There are many times when bad breath compounds an already difficult or stressful situation. Whether handling a first date, giving a job interview or waiting in line at the department of motor vehicles, having halitosis can make a tough situation feel twice as tough. Hence a recent rundown by the Daily Monitor’s Connie Nankya of the origins of pregnancy-related bad breath.
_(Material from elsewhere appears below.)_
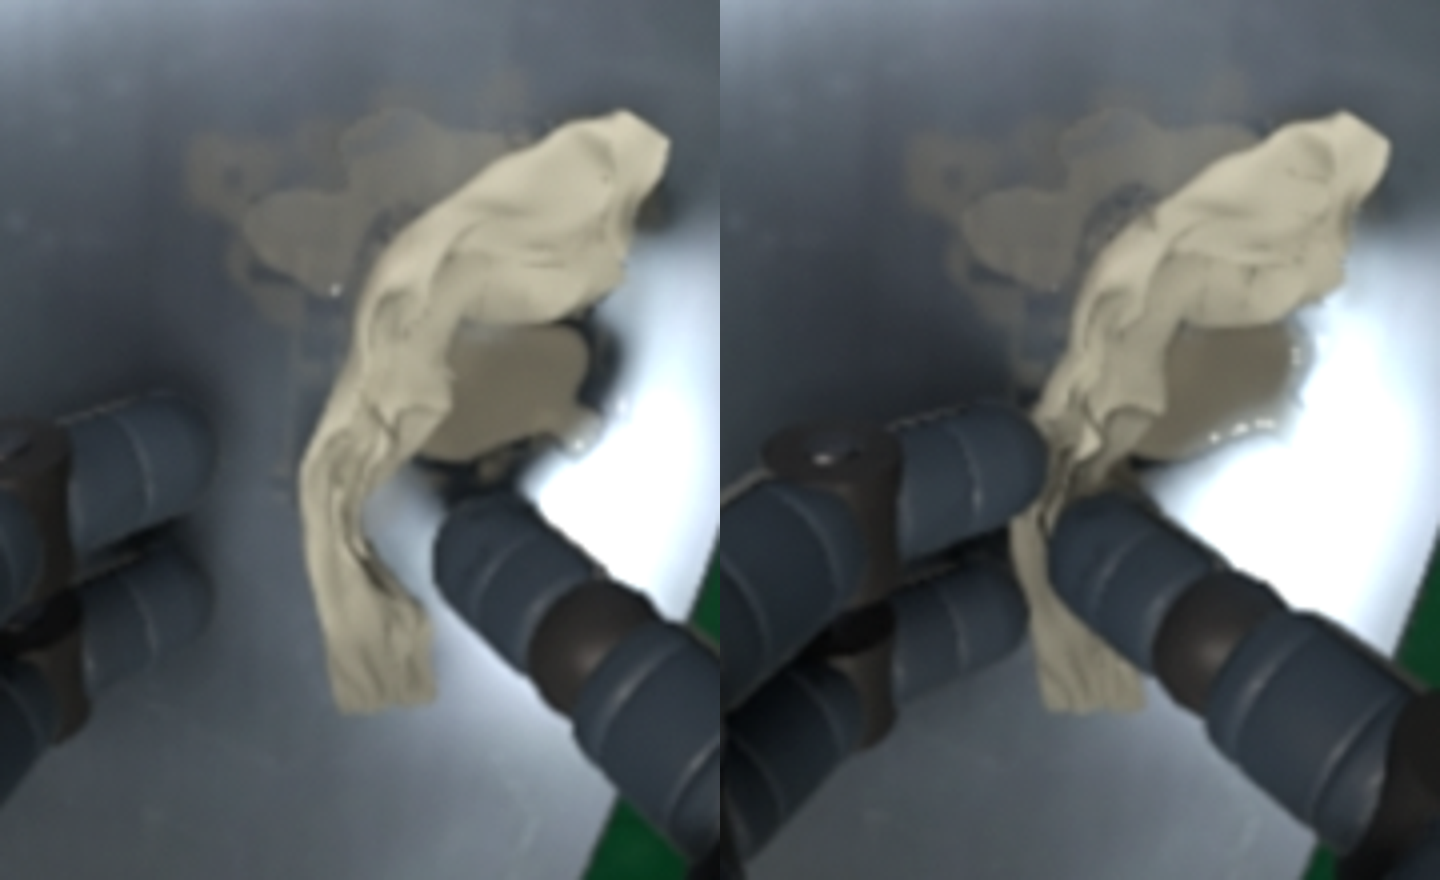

The writer says that many women may notice their breath taking on a peculiar stench during the second or third trimester of pregnancy. While expecting mothers can expect an increasingly sensitive nose due to hormone fluctuations, their olfactory glands are not fooling them. Gestational bad breath is real, treatable and, according to obstetrician Godfrey Alia, totally normal.
Hormones are once again the culprit, he says. First of all, changes in progesterone and estrogen can contribute to varying saliva flow. If saliva decreases, the mouth can dry out. Since saliva cleans the teeth and removes food particles from the mouth, a dip in its production can lead to an increase in the growth rate of the anaerobic bacteria that cause bad breath. They grow, and one’s mouth begins to smell foul.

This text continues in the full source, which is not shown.